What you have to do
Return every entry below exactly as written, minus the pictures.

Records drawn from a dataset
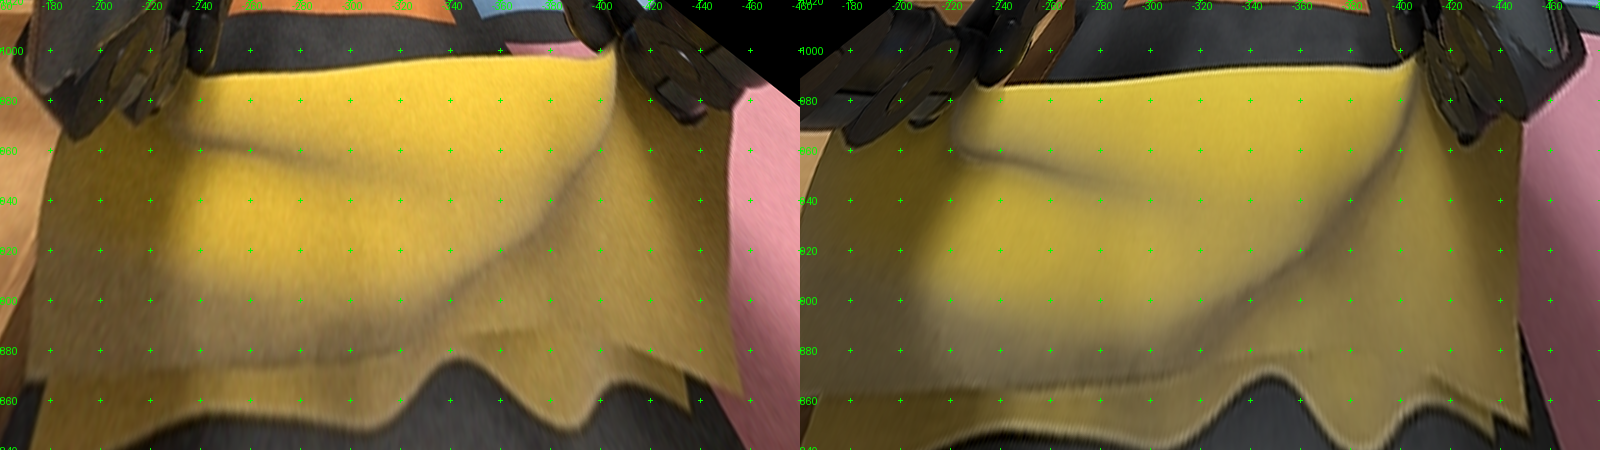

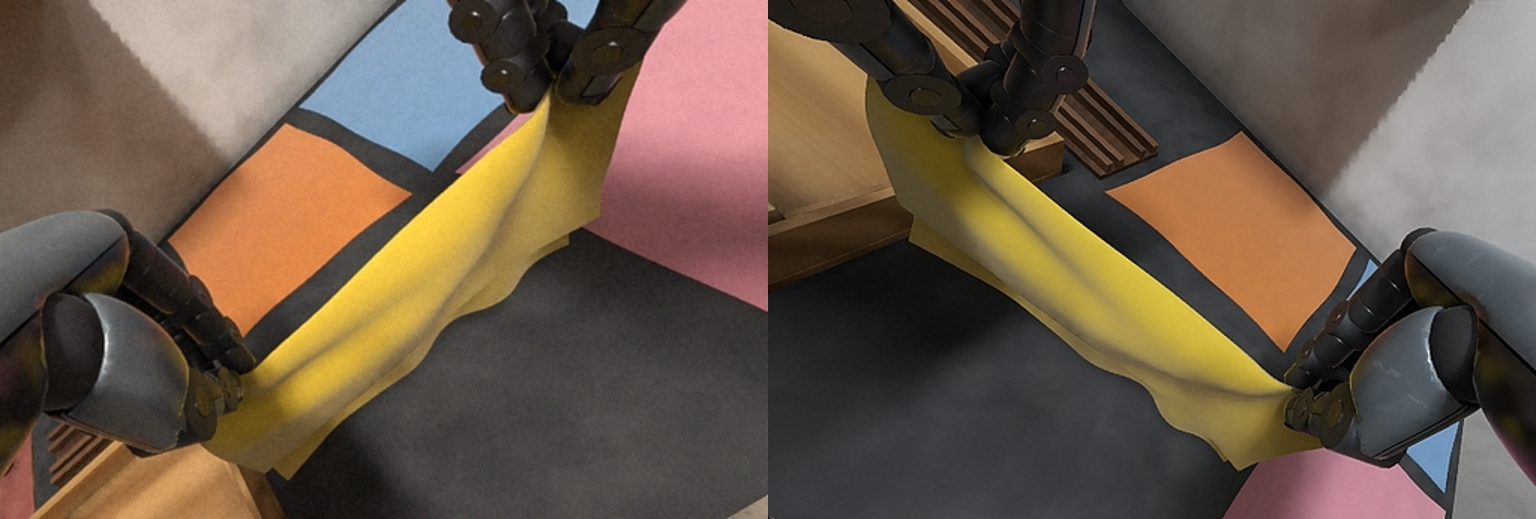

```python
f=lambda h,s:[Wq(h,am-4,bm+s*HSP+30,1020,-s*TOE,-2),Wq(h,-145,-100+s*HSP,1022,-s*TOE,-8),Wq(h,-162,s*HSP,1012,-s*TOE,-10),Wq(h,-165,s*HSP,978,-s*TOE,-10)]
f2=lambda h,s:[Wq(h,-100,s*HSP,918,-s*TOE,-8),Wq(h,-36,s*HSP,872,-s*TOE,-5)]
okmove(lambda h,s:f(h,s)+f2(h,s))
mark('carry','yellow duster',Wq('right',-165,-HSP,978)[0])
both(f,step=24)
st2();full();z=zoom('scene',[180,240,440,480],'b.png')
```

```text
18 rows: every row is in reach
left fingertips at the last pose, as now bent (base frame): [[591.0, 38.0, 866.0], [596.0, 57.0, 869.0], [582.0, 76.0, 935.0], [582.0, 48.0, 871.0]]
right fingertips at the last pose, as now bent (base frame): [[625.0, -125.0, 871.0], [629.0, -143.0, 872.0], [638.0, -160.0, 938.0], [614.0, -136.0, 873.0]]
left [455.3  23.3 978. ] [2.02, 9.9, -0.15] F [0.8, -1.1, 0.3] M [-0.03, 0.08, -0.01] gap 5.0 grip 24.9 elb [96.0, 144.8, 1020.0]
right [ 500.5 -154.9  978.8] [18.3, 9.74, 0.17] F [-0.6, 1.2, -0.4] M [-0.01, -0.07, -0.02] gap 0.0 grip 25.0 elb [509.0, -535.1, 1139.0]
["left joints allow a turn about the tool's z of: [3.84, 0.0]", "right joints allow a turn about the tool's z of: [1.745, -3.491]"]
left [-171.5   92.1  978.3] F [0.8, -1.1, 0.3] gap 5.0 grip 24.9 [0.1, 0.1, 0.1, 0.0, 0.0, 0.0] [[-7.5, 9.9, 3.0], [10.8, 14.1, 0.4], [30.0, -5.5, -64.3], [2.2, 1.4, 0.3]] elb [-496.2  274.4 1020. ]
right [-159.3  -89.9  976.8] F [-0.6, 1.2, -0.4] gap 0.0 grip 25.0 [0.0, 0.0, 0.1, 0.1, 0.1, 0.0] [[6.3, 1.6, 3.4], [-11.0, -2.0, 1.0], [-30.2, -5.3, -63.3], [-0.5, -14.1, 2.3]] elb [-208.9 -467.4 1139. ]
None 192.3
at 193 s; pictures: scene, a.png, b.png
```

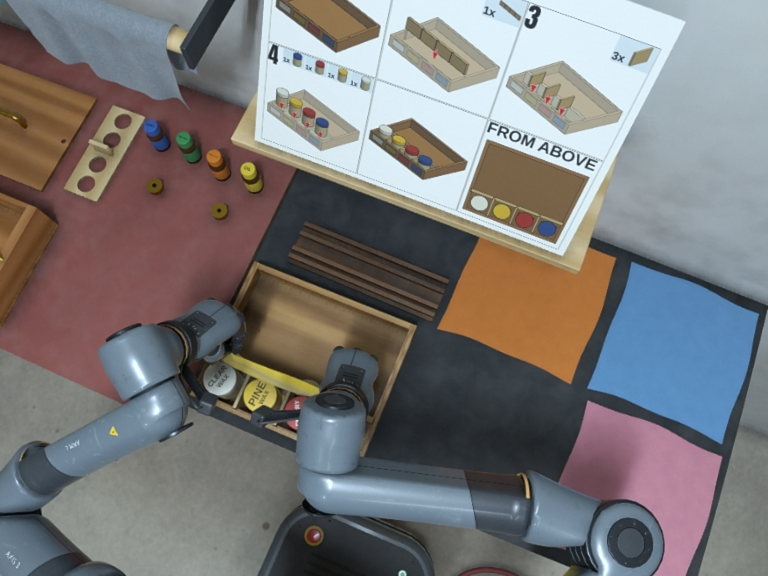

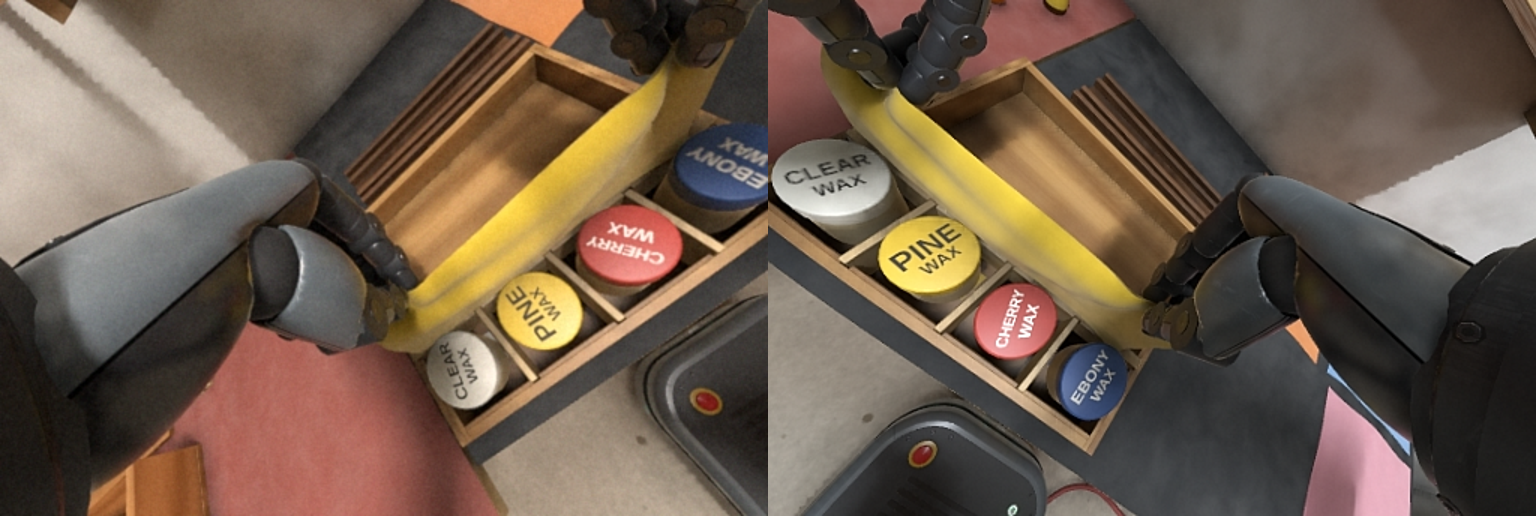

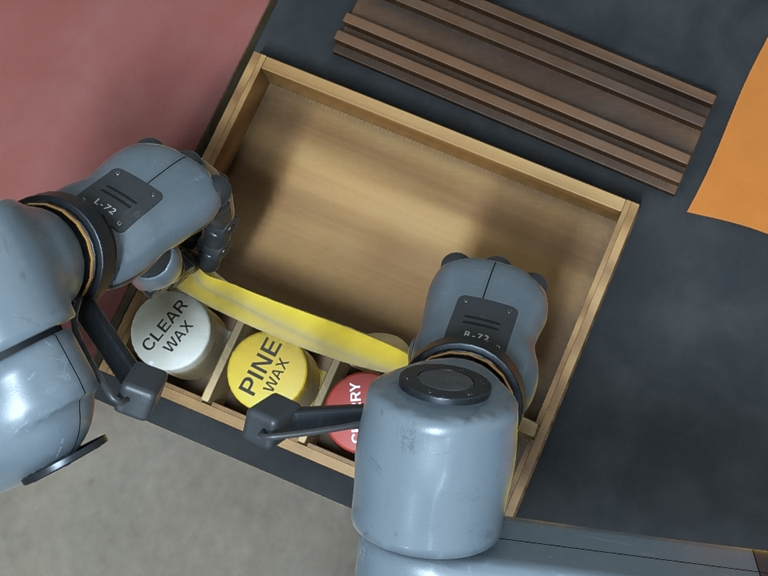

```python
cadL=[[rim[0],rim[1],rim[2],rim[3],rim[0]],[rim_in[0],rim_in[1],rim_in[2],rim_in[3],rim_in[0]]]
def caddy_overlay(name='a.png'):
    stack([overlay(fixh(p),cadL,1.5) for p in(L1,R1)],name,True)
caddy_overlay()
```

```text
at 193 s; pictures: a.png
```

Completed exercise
```python
f=lambda h,s:[Wq(h,am-4,bm+s*HSP+30,1020,-s*TOE,-2),Wq(h,-145,-100+s*HSP,1022,-s*TOE,-8),Wq(h,-162,s*HSP,1012,-s*TOE,-10),Wq(h,-165,s*HSP,978,-s*TOE,-10)]
f2=lambda h,s:[Wq(h,-100,s*HSP,918,-s*TOE,-8),Wq(h,-36,s*HSP,872,-s*TOE,-5)]
okmove(lambda h,s:f(h,s)+f2(h,s))
mark('carry','yellow duster',Wq('right',-165,-HSP,978)[0])
both(f,step=24)
st2();full();z=zoom('scene',[180,240,440,480],'b.png')
```

```text
18 rows: every row is in reach
left fingertips at the last pose, as now bent (base frame): [[591.0, 38.0, 866.0], [596.0, 57.0, 869.0], [582.0, 76.0, 935.0], [582.0, 48.0, 871.0]]
right fingertips at the last pose, as now bent (base frame): [[625.0, -125.0, 871.0], [629.0, -143.0, 872.0], [638.0, -160.0, 938.0], [614.0, -136.0, 873.0]]
left [455.3  23.3 978. ] [2.02, 9.9, -0.15] F [0.8, -1.1, 0.3] M [-0.03, 0.08, -0.01] gap 5.0 grip 24.9 elb [96.0, 144.8, 1020.0]
right [ 500.5 -154.9  978.8] [18.3, 9.74, 0.17] F [-0.6, 1.2, -0.4] M [-0.01, -0.07, -0.02] gap 0.0 grip 25.0 elb [509.0, -535.1, 1139.0]
["left joints allow a turn about the tool's z of: [3.84, 0.0]", "right joints allow a turn about the tool's z of: [1.745, -3.491]"]
left [-171.5   92.1  978.3] F [0.8, -1.1, 0.3] gap 5.0 grip 24.9 [0.1, 0.1, 0.1, 0.0, 0.0, 0.0] [[-7.5, 9.9, 3.0], [10.8, 14.1, 0.4], [30.0, -5.5, -64.3], [2.2, 1.4, 0.3]] elb [-496.2  274.4 1020. ]
right [-159.3  -89.9  976.8] F [-0.6, 1.2, -0.4] gap 0.0 grip 25.0 [0.0, 0.0, 0.1, 0.1, 0.1, 0.0] [[6.3, 1.6, 3.4], [-11.0, -2.0, 1.0], [-30.2, -5.3, -63.3], [-0.5, -14.1, 2.3]] elb [-208.9 -467.4 1139. ]
None 192.3
at 193 s; pictures: scene, a.png, b.png
```




```python
cadL=[[rim[0],rim[1],rim[2],rim[3],rim[0]],[rim_in[0],rim_in[1],rim_in[2],rim_in[3],rim_in[0]]]
def caddy_overlay(name='a.png'):
    stack([overlay(fixh(p),cadL,1.5) for p in(L1,R1)],name,True)
caddy_overlay()
```

```text
at 193 s; pictures: a.png
```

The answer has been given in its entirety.